I’ve started drinking a floral coffee, Bale Mountain from Steampunk. I wrote in my review that I do not have a wide palate when it comes to floral notes. This is down to my relative inexperience with floral notes in comparison to other flavours, such as cherry, blueberry, and chocolate. I have avoided some coffees described similar to teas and plants because I do not have many points of comparison.
It was no surprise that I was unable to pick out some of the flavour notes on the coffee I’ve been drinking. I cannot pick out “honeysuckle” because I do not have a good idea of what honeysuckle is in my mind. I may have experience with the aroma of honeysuckle but I cannot specifically remember honeysuckle. How is it possible for me to describe the coffee as honeysuckle? It isn’t, and that is just the point.
As I started to drink the coffee, I reminded myself of a rule that I feel I need to keep reminding myself exists: coffee flavours are incredibly complex and it is unlikely that I will get the same impression of a coffee as someone else. I have been good at tasting the flavour notes on coffees I’ve had in the past but I’ve seldom been able to pick out every flavour note listed on a packet.
I feel like I have avoided many good coffees because I do not have experience with their flavour notes. Bale Mountain attracted me with its forest fruit notes and the coffee has opened me up to a whole new world of flavours. Maybe it is about time I start to drink more coffees with floral notes. I will run into issues because of my inexperience with floral notes but that is expected. I can only learn through practice.
An alternative is for me to go and seek out the “real” versions of the flavours in a coffee, something that I think I’ll find myself naturally doing over time. I do not have the inclination to seek out honeysuckle so I can see whether it is present in Bale Mountain, but I do know that I’m often trying new flavours and building up a bank of these in my mind.

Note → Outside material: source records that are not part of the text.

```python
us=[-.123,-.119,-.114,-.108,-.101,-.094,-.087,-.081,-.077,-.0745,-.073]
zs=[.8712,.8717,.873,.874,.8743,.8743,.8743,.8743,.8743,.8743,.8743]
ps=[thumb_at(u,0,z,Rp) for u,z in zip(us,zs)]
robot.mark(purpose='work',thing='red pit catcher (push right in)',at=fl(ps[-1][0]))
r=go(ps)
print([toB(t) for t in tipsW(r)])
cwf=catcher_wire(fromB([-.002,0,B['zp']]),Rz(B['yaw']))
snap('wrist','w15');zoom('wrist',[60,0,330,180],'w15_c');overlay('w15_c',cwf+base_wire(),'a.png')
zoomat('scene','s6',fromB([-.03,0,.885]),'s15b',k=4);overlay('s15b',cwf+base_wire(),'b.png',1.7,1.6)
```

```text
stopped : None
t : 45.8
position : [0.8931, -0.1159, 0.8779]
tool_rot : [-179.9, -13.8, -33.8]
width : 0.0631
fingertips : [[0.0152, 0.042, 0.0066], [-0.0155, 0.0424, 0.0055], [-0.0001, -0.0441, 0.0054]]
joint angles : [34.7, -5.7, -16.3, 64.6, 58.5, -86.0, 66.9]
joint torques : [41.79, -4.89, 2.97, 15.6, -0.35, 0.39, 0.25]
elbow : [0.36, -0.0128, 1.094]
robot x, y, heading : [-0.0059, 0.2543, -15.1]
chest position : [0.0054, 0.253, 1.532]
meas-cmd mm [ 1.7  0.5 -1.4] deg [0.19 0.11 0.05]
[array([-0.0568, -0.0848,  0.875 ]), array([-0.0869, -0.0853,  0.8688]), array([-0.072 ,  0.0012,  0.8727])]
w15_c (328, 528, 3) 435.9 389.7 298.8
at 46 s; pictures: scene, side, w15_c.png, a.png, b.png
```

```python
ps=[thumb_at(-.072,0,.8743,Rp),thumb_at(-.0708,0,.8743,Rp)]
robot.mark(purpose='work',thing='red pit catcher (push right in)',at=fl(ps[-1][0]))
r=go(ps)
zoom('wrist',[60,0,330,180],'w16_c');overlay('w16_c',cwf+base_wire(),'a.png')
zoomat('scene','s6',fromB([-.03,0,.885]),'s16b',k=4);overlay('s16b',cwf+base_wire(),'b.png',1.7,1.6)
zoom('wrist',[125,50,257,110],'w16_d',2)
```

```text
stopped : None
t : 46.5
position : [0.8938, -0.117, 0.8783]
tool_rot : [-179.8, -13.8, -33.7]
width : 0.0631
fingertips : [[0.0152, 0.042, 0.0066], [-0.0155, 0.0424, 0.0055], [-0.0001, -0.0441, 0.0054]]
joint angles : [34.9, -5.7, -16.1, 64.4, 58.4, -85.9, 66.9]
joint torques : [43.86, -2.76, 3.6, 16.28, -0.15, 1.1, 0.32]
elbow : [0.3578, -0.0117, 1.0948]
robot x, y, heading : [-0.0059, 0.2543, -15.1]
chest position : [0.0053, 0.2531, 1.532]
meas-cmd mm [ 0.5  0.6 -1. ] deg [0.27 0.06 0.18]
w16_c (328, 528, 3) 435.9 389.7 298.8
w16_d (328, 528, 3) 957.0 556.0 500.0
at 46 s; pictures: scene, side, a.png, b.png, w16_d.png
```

Indeed, flavours are complex. The method used to prepare a method affects the taste of the resultant brew. I found stirring my Aeropress seven more times than usual – for a total of ten times instead of three – had a clear and noticeable impact on the final coffee. So how you brew your coffee will affect what flavours you taste. And how a roaster brews their coffee – whether they use cupping to determine samples, what water they use, how long they leave their coffee to rest before trying – will impact how they taste the coffee. Flavour notes are one impression of a coffee, not a list of rules on what you should taste.
This point was driven home when I let other members of my household smell a cup of Bale Mountain. Everyone got a different impression of the coffee; someone said they smelled “honey” and “tea,” two aromatic notes I was unable to discern in the coffee, even after someone had suggested them. I guess this post is me trying as hard as I can to remember that I cannot taste every flavour in the world and that tasting coffee is not a competition to see how many flavours I can pick up on from the tasting notes.